Listening in the Plasma Universe

Monday, 1 September 2014: 9:00 AM
Regency Ballroom (Hyatt Regency)
Karl-Heinz Glassmeier, TU Braunschweig, Braunschweig, Germany
Abstract:
Through waves we are perceive many phenomena of our immediate and distant environment. Without light waves we would not know about each other, without acoustic waves I could barely communicate with you. Waves as a means to communicate are most important, not only in daily life, but also in our understanding of nature. Geomagnetic pulsations told us and still tell us about dynamic processes in the magnetosphere. Their spatial and temporal characteristics bear information about the generation process as well as the medium permeated. Global occurrence statistics provide a means to map out the magnetosphere. Following the footsteps of astronomers, searching the sky in the infra-red, visible, or ultra-violet range, we are listening in the plasma universe using low-frequency waves. Drivers of these waves are electric currents, caused by a plethora of plasma instabilities, indicating non-thermal phase space distributions, non-uniform plasma conditions, or moving bodies of different kinds.
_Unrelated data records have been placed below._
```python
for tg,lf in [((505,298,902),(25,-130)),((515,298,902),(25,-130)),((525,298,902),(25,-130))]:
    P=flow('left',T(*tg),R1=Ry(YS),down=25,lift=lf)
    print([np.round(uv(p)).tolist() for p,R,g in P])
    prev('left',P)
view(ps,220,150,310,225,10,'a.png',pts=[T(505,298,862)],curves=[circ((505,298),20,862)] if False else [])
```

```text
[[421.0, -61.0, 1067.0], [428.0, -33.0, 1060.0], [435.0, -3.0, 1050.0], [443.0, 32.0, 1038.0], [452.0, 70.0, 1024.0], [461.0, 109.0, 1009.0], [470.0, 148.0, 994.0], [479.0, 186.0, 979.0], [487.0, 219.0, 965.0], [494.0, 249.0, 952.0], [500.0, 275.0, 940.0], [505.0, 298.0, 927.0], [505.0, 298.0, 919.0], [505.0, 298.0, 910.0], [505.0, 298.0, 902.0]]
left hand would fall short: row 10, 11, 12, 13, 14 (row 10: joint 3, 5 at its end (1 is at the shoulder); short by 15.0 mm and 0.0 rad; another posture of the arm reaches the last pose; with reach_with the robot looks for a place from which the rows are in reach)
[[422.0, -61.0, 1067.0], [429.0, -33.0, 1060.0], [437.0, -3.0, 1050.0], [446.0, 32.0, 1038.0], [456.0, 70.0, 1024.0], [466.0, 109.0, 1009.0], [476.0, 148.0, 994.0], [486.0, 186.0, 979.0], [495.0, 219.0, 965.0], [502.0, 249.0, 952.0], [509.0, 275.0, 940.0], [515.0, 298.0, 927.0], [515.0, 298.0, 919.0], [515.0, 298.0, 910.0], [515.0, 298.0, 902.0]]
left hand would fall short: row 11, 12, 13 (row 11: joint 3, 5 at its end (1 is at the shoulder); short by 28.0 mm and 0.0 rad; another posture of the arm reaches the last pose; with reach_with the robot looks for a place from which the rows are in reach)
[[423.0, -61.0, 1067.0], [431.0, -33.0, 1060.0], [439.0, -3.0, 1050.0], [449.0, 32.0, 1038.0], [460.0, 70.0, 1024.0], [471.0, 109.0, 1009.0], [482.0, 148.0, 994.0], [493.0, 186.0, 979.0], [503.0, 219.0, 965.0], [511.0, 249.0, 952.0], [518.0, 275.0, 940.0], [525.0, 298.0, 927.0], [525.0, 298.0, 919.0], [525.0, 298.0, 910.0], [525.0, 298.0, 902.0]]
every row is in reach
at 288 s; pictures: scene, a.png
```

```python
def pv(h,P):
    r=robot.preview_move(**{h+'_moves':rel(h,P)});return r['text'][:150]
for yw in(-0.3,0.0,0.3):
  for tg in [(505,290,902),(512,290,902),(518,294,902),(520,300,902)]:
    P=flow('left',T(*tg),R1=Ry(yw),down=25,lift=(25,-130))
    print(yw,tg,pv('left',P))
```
Accumulating knowledge of these processes allows us to disentangle the special wave characters observed. Our beloved pulsations, generated by oscillating currents in the ionosphere, may be stripped like an onion. Deconvolution from the ionosphere through the plasmasphere and outer magnetosphere up into the solar wind now is possible. Ground-based observations become monitors for the conditions in the outer magnetosphere and the solar wind. Waves tell us about their “communication” with charged particles, their acceleration, and other conversions of electro-magnetic into kinetic energy and vice versa. All of these processes we have not yet understood. But travelling in space, to other planetary bodies, or our Sun, offers us adventures in parameter space. Different background plasma conditions, various geometries, rotational effects, the diverse conditions met out there convert us from passive observers into active experimenters. Plasma waves are not just little wiggles, waves matter!